日本だとそんなに区別はないような気がするが、ケーキを食べたりしながらお茶を楽しむのはsalon de the だそうだ。
そんなsalon de the Carette があるアパルトマンの4階
マダムピションが雇っている弁護士の事務所で俺は契約書にサインしようとしている。
思えば実際に動き始めたのは2014年の4月だったので実に一年近くかかったことになる。
ここにくるまでいったいいくつの物件で店をスタートしてることをイメージし、そして断られただろう。
しかし、不思議と一度もパリに店を出せないと思ったり感じたことはなかった。
パリに興味を持ち始めたのは2006年くらいだったと思う。
プロとしていろいろなものを見たり、いろいろな仕事をさせてもらっているうちに
自分の美しいと思うものと、仕事に求められることに違いが生まれ始めて
日本での仕事に制限の多さを感じ始めていた。
そんなときに岩井淳さんというフラワーデザイナーに出会った。
12年前アイロニーが芦屋にオープンして間もなくから異例の抜擢で5年ほど大阪と神戸の5店舗の装花デザインと装花を担当させてもらっていた某ジュエリーブランド。この仕事をきっかけにアイロニーはたくさんの仕事をいただくことになった。
数年間アイロニーのきれいだと思える一番のものを自由に入れさせてもらっていたこの仕事が、デザインを全国のブティック統一で、ということになったらしく、
それを東京の有名なデザイナーが担当することになったので、その人のデザインに従って、これまで通り大阪神戸のすべてのブティックに納品してくれるか?という話だった。
正直、悔しい話だった。
各ブティックでは担当の人をはじめたくさんの人に気に入ってもらっていると感じていたし、作成には夜遅くまでかかってもスタッフとみんなで力を注いでいた仕事だった。
スタートして間もないアイロニーを見出して、仕事を任せてくれた方も、他社のデザインを作成して納品することはしないだろうと
別の花屋を探すつもりでいたという。
一瞬そういう選択が頭をよぎった。
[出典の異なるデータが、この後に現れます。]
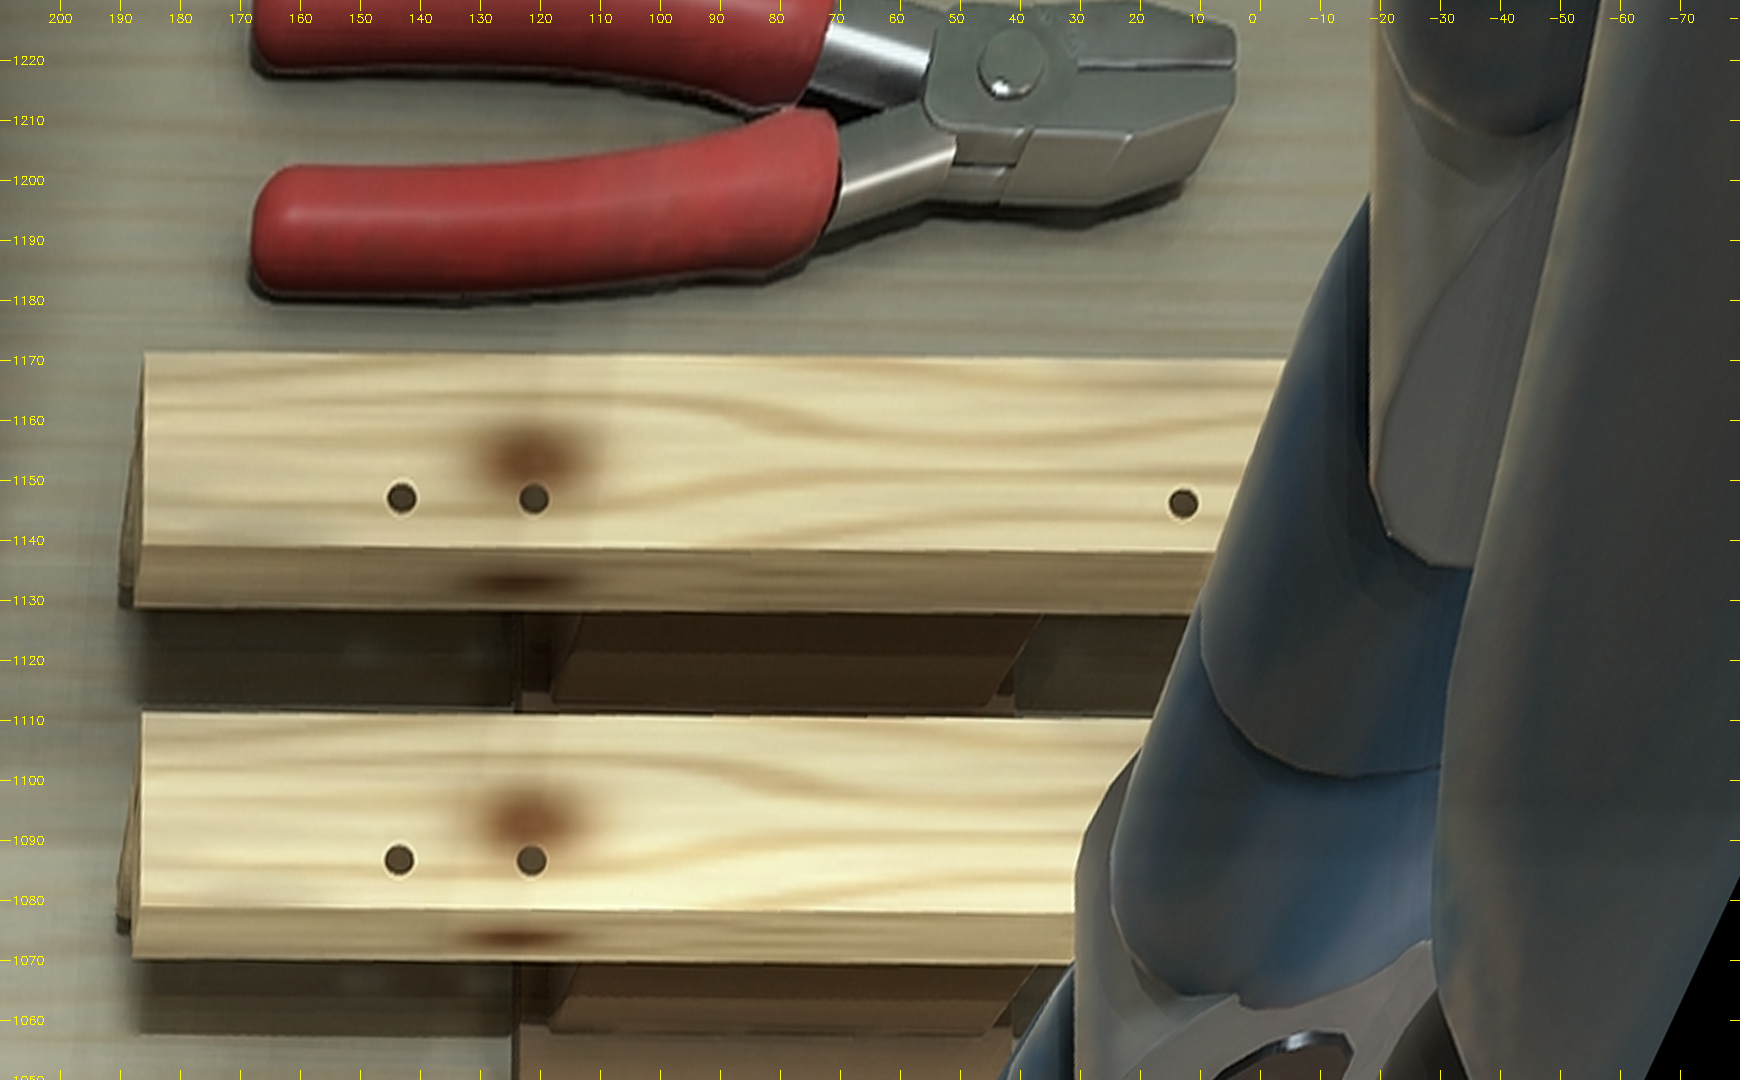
オープン間もないころで一人で気ままに仕事していたときならそうしたかもしれない。
しかしその頃にはもうアイロニーは会社になって社員もパートタイムスタッフもいた。
俺が社長たるべき選択をしなければならないのは火を見るよりあきらかだった。
デザインを担当をする岩井淳さんのことは雑誌などで見て知っていた。
知っていたが今思うとそのころはたくさんのブランドメゾンがアイロニーを選んでくれるようになっていたころで
ちょっと天狗になっていたんだろう。いつの間にか人の花をきちんと見ることをやめていたように思う。
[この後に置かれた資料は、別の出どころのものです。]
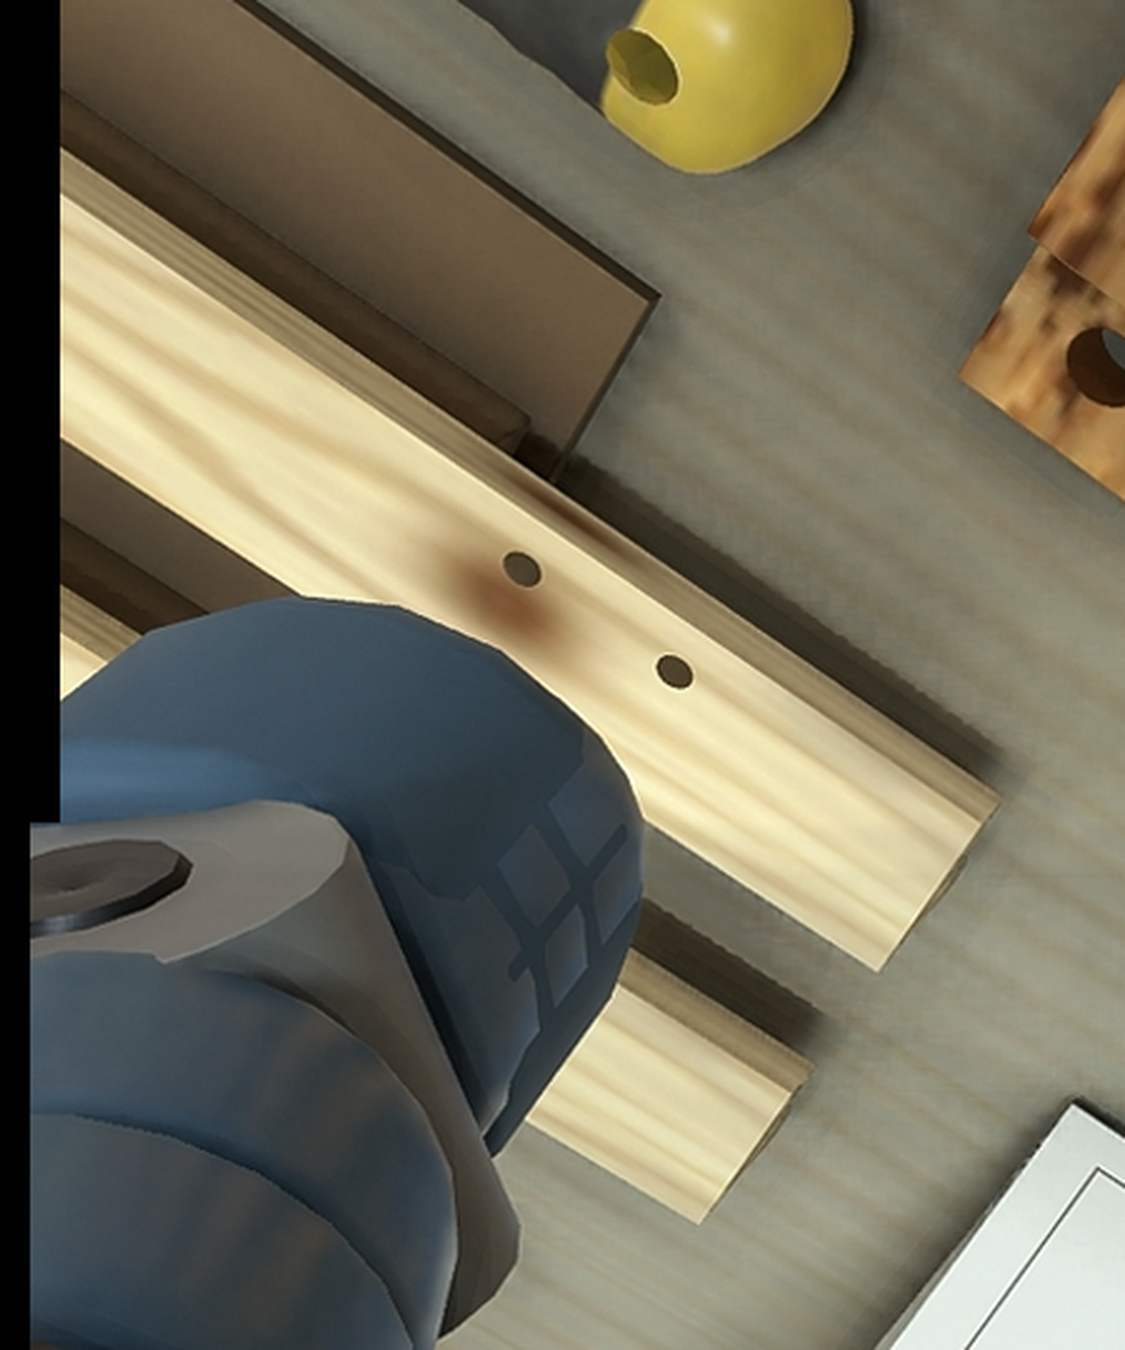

自分の花は自分の中にある。それを探していけばいいと思いあがっていた。
しかしそれから数年、
おれはその仕事によって、岩井さんから花屋の仕事のデザインというものが
なんなのかを勝手ながら学ばせてもらうことになった。
毎月毎月、全国のブティックを担当してる花屋が、
それぞれの市場の仕入れルートで同じように仕入れられる花で、
そしていろいろな癖や感覚をもつ各地の担当花屋の誰が活けても、
日本全国ブティックで同じデザインの花があるということをクリアするデザイン。
そして、それだけの制限を感じさせない美しさや驚きのあるデザインが送られてきた。
おれは、毎月のようにその花をみて、そのデザインにいたる苦悩や、思考回路を遡ろうとした。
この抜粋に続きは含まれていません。